The Miętus Valley (Dolina Miętusia) is the largest side branch of Kościeliska Valley in the Polish Western Tatras. It covers an area of approximately 6 km² and stretches about 4.5 km in length.

== Topography ==
The two valleys converge where their streams meet, just above Wyżnia Kira Miętusia, at an elevation of 947 m above sea level.

The boundaries of Miętusia Valley are defined by three arêtes: the northwest arête of Ciemniak, the main Tatra arête from Ciemniak to Małołączniak, and the northwest arête of Małołączniak, running through Czerwony Gronik to Kończysta Turnia. The lower part of the valley runs roughly east-west and is a typical river valley. At the lower end of Niżnia Miętusia Rówień, the valley shifts to a southeast direction, and its character changes due to glacial shaping. The valley features three distinct levels separated by rocky knickpoints:
- The first level comprises Niżnia and Wyżnia Miętusia Rówień,
- The second level forms a cirque known as Wielka Świstówka,
- The third level consists of two twin hanging valleys: Litworowa Valley and Mułowa Valley.

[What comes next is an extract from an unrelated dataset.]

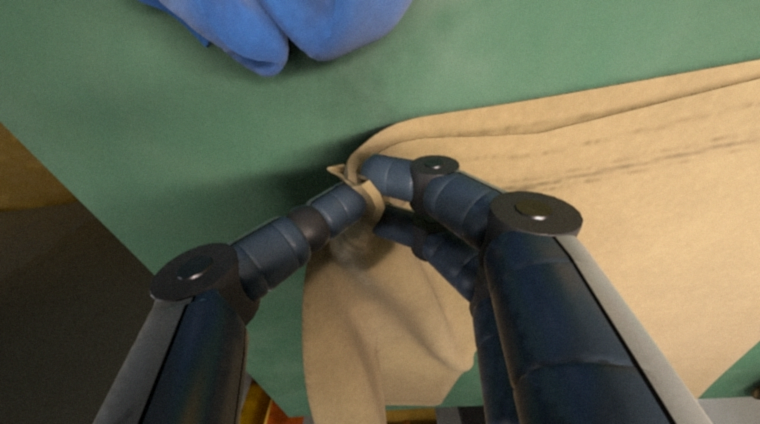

The valley also has several side branches. On the orographically right slopes, from bottom to top, these include Gronikowski Couloir, Wodniściak, and Kobylarzowy Couloir. On the left slopes, from top to bottom, are Mała Świstówka, Wołowy Couloir, Szeroki Couloir, and Krowi Couloir.

== Natural features ==
The valley is primarily composed of sedimentary rocks, such as dolomite and limestone, with only the peak of Małołączniak and Twardy Grzbiet covered by crystalline rocks. This geological composition has led to significant karst phenomena, including underground water flow, karst springs, disappearing streams, and numerous caves. The permanent Miętusi Stream emerges at the northern end of Wyżnia Miętusia Rówień and flows into Kościeliski Stream. Side valleys and gullies are generally dry. Notable caves include Mała Cave, Kozia Cave, Ptasia Studnia, Miętusia Cave, Piwniczka, and Studnia w Kazalnicy. The valley hosts a diverse flora, including rare Polish species such as drooping saxifrage and ghost orchid, though the latter's presence has not been recently confirmed and is believed extinct at its known site. Other rare plants include Saxifraga wahlenbergii, Delphinium oxysepalum, Oxytropis carpatica, the rare twinflower (only two sites in Poland), and bearberry (few sites in the Tatras).

== History ==
The valley's name derives from the Miętus family, village heads from Ciche, who received grazing rights from King Sigismund III Vasa in the late 16th century. Much of the valley was part of Hala Miętusia, which included five clearings: Wyżnia and Niżnia Miętusia Rówień, Miętusia Polana, Jaworzynka Miętusia, and Zahradziska. Grazing ceased about a decade after the establishment of Tatra National Park, and former grassy areas have gradually become overgrown. Since the 1980s, limited cultural grazing has been reintroduced on Zahradziska. The valley also has a mining history, with low-grade iron ore extracted until 1800 and transported via the Hawiarska Road to Kuźnice. Mining sites included the Fortuna, Przysłop, and Wantula adits.

== Hiking trails ==
- A black hiking trail runs through the lower part of the valley, part of the Ścieżka nad Reglami trail connecting Mała Łąka Valley to Kościeliska Valley. Time from Przysłop Miętusi to Kościeliska Valley: 40 min (50 min uphill).
- A blue trail, known as the Hawiarska Road, runs from Gronik through Przysłop Miętusi and Czerwony Grzbiet to Małołączniak. From Przysłop Miętusi, it follows the eastern slopes of Miętusia Valley below the Miętusi Skoruśniak arête.
  - Time from Gronik to Przysłop Miętusi: 1 h (45 min downhill).
  - Time from Przysłop Miętusi to Małołączniak: 3 h (2 h 15 min downhill).